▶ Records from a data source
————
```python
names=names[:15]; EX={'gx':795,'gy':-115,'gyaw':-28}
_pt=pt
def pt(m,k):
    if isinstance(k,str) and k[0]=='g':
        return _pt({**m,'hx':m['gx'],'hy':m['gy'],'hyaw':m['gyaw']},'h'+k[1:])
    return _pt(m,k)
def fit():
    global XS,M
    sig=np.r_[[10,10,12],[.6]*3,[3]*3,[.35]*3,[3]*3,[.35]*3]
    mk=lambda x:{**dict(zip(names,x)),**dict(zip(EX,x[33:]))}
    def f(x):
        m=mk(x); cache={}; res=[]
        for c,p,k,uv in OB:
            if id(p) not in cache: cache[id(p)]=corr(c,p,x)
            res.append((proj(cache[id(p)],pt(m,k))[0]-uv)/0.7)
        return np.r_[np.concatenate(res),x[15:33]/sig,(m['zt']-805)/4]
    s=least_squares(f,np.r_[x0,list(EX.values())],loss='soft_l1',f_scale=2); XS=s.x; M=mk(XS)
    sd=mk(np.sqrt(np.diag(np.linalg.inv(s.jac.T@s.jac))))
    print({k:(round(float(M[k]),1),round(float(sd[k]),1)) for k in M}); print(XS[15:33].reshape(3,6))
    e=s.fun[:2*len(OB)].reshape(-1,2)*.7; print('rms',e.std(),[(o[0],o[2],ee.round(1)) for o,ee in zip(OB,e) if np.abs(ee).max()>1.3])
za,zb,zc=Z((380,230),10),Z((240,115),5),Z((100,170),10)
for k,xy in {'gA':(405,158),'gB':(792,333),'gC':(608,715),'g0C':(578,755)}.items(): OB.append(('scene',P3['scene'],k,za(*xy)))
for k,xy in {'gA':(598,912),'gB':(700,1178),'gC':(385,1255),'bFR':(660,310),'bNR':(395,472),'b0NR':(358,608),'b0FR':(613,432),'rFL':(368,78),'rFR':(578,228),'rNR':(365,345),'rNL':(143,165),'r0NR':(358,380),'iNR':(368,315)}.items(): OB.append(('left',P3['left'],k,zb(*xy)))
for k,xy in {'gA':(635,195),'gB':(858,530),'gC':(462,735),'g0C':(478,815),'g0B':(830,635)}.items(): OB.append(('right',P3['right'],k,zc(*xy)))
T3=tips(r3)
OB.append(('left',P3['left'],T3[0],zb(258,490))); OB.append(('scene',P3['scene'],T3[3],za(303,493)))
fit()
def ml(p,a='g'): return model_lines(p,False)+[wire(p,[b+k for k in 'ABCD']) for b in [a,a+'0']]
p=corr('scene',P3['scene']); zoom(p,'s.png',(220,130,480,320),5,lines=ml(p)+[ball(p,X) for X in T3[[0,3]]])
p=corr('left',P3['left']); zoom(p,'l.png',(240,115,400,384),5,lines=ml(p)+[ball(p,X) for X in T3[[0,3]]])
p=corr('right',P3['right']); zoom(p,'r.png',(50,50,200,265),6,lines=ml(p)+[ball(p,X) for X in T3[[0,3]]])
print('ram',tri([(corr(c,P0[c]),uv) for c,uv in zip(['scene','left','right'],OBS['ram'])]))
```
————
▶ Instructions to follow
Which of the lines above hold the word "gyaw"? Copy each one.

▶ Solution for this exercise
names=names[:15]; EX={'gx':795,'gy':-115,'gyaw':-28}
        return _pt({**m,'hx':m['gx'],'hy':m['gy'],'hyaw':m['gyaw']},'h'+k[1:])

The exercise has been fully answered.